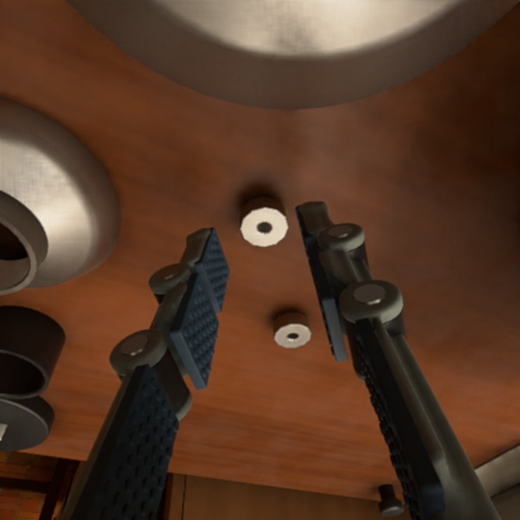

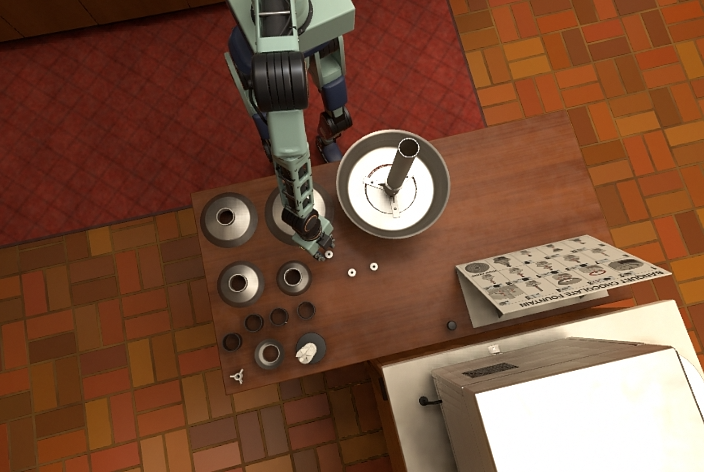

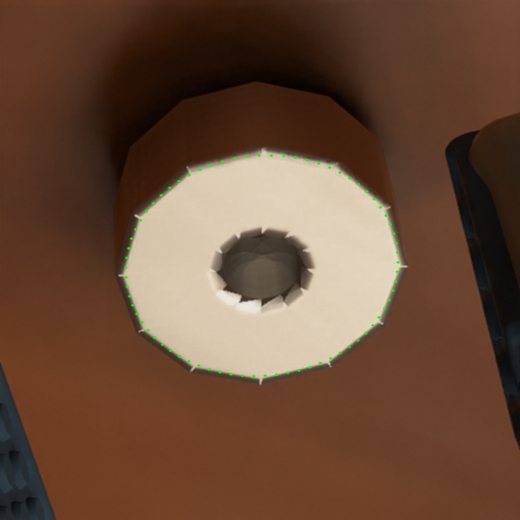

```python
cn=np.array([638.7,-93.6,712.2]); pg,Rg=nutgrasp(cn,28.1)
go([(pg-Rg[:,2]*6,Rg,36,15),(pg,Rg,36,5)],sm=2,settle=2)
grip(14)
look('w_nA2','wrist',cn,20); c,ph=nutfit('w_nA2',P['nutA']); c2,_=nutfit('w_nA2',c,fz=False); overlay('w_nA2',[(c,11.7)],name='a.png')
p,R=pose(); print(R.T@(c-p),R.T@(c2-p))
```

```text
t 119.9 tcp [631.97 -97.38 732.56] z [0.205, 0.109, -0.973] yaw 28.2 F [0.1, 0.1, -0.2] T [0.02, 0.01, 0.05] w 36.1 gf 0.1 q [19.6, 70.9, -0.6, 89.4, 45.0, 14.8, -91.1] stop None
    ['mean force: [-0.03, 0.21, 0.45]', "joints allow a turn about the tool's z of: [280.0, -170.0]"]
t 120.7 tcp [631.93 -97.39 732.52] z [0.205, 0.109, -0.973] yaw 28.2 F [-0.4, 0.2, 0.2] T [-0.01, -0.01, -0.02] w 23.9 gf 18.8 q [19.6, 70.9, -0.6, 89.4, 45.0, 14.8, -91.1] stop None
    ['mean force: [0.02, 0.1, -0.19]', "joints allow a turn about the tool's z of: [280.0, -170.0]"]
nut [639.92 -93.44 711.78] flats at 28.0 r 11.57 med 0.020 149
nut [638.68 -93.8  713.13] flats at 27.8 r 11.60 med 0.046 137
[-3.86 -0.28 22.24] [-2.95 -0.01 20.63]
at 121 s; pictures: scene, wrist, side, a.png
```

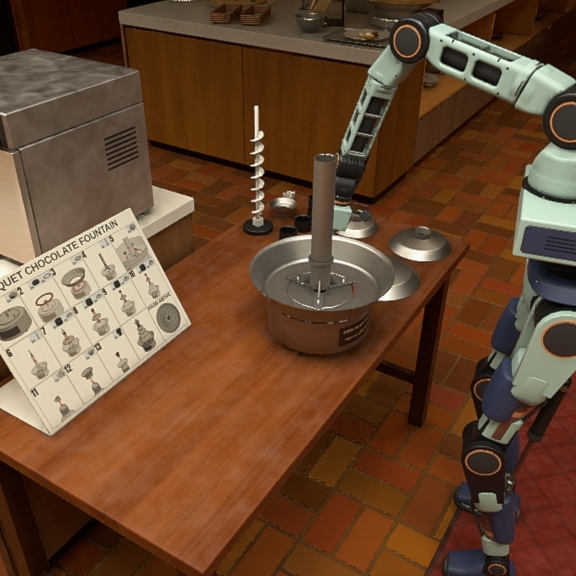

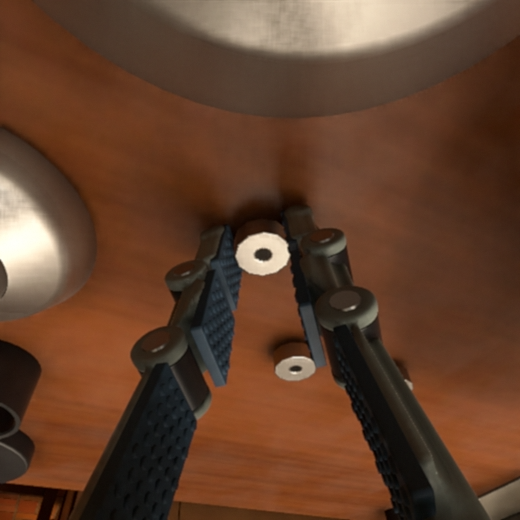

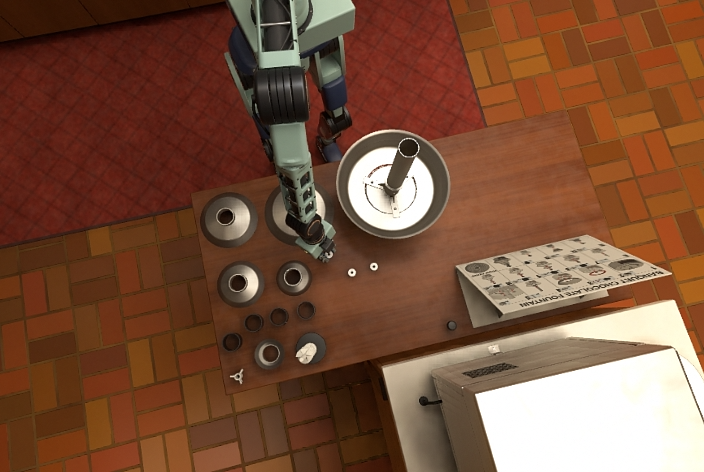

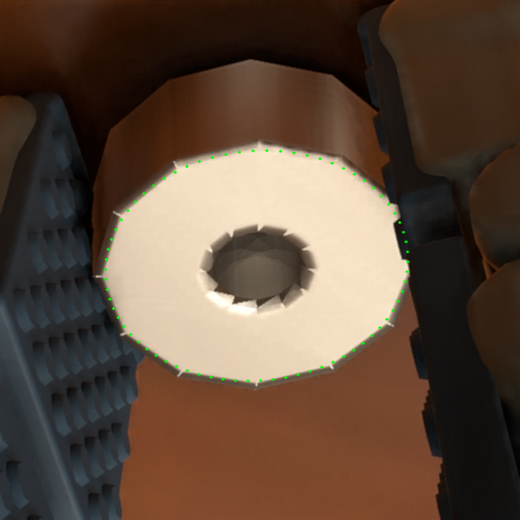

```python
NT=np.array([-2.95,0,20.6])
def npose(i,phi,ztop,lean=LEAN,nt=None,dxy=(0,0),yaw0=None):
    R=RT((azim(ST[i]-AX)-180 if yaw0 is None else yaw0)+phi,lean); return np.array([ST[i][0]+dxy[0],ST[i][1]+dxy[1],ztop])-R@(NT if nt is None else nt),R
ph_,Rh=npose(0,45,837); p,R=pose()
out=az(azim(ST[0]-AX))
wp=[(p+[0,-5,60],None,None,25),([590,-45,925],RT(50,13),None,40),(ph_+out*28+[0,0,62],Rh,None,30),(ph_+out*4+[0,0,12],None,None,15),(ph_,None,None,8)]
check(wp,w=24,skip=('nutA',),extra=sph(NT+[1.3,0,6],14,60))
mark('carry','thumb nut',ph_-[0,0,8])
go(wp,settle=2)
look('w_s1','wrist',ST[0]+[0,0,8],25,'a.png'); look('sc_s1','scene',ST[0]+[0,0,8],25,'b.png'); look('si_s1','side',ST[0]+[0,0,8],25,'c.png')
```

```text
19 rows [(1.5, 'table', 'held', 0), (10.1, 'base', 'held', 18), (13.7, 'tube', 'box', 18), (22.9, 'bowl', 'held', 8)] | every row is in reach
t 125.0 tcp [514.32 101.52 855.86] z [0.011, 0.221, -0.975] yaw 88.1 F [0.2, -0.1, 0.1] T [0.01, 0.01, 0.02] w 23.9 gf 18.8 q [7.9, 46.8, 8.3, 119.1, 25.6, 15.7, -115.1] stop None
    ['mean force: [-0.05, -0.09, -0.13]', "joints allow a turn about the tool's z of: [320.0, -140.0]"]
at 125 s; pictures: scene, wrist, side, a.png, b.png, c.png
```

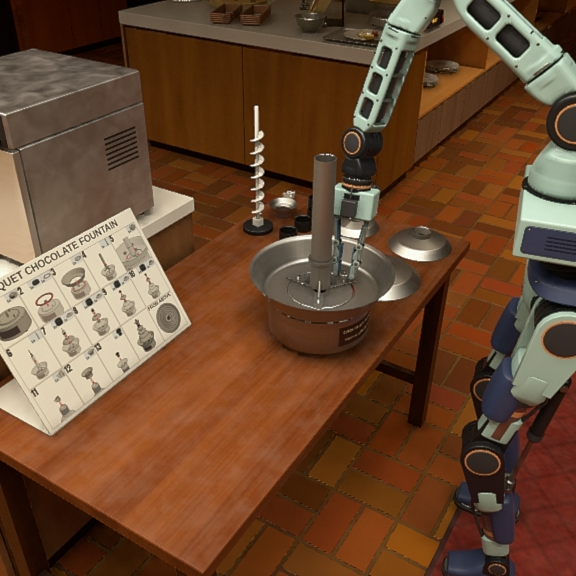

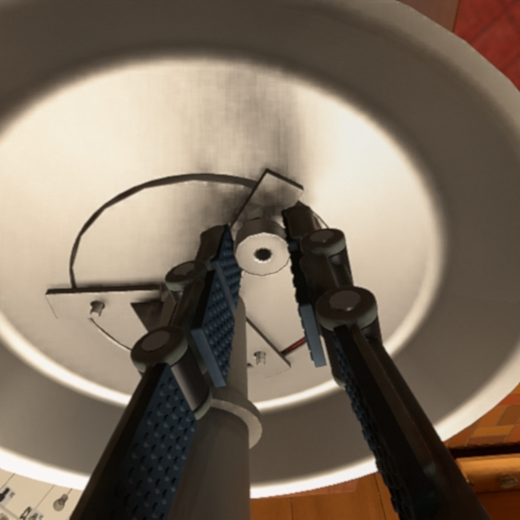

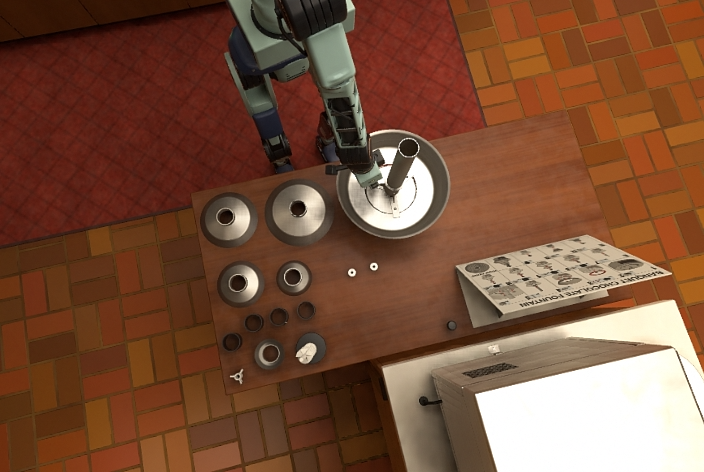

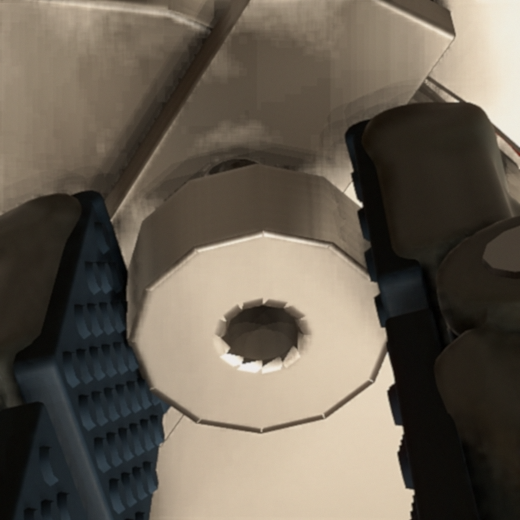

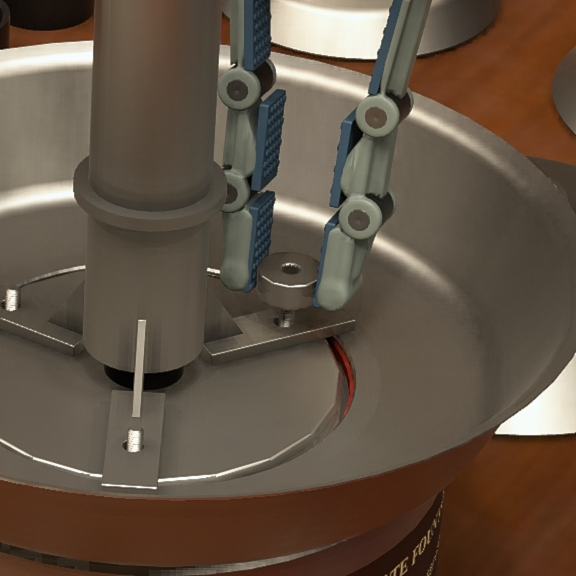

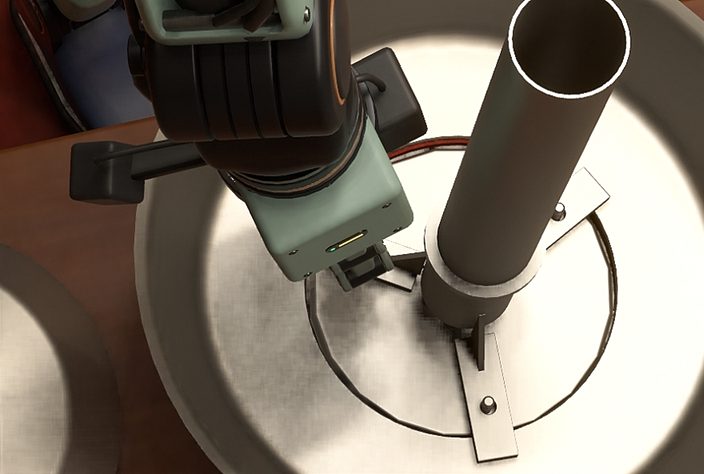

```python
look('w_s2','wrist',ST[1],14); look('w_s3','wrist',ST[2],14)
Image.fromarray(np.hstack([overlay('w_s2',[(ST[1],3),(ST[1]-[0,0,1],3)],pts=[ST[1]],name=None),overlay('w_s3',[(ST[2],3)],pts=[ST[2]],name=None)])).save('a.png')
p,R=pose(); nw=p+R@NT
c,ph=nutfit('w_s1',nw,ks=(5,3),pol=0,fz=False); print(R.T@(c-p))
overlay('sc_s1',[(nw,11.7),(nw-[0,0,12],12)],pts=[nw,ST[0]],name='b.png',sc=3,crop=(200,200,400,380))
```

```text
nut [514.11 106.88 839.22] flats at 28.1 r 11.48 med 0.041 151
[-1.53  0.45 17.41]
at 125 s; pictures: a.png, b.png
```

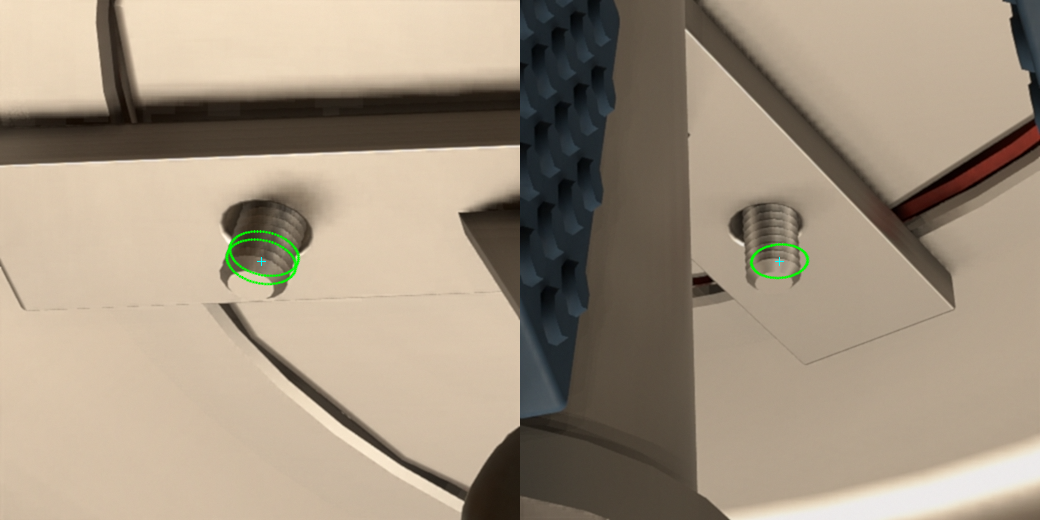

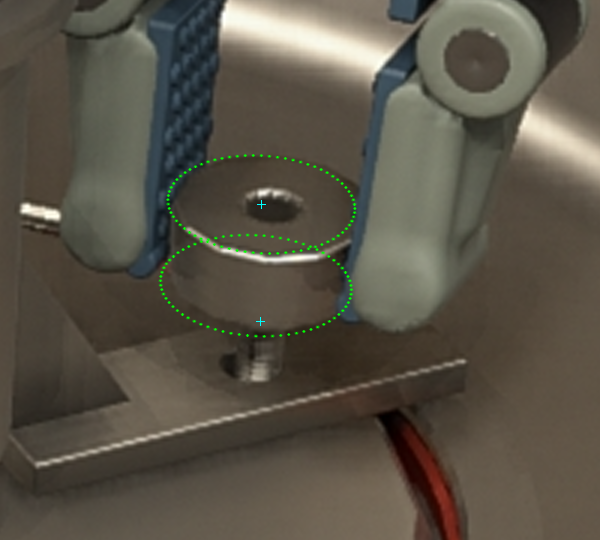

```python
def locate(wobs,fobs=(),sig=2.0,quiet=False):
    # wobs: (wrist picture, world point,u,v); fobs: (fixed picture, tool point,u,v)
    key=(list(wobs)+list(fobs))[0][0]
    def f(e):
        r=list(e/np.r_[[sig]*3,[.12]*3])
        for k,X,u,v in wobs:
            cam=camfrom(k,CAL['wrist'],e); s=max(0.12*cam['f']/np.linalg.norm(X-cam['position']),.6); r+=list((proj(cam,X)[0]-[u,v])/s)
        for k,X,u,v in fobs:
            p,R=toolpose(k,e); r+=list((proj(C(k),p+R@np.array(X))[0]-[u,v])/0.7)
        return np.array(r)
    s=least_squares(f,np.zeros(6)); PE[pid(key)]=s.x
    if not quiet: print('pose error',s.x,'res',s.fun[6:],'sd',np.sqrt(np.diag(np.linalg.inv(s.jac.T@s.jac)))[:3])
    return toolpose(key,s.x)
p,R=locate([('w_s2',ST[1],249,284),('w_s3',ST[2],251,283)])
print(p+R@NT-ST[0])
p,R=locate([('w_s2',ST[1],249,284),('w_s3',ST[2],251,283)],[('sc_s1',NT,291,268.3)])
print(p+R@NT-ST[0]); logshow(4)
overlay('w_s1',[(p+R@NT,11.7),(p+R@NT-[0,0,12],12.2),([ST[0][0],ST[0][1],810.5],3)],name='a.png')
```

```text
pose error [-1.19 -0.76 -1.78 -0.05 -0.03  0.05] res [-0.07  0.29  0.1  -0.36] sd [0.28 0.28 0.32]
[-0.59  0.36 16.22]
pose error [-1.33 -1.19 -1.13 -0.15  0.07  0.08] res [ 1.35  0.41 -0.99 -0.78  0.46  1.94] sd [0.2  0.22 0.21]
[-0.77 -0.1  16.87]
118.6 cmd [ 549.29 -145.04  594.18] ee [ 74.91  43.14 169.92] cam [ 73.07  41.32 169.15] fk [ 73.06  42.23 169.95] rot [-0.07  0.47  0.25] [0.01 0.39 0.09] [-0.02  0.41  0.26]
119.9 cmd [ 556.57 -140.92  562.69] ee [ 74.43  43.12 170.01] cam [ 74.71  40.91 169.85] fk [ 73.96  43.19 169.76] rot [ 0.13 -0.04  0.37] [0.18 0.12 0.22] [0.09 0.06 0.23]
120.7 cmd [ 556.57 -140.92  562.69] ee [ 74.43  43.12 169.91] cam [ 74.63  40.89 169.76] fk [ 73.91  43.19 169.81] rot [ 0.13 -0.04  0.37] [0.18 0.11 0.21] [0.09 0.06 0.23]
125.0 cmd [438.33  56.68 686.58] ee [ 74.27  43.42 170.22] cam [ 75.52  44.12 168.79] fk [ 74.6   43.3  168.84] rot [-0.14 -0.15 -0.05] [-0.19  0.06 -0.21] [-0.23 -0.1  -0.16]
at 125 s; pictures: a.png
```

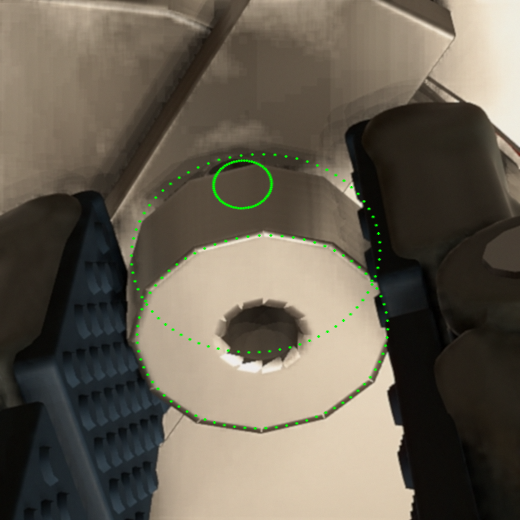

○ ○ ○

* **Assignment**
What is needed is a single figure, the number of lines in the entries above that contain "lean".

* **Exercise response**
2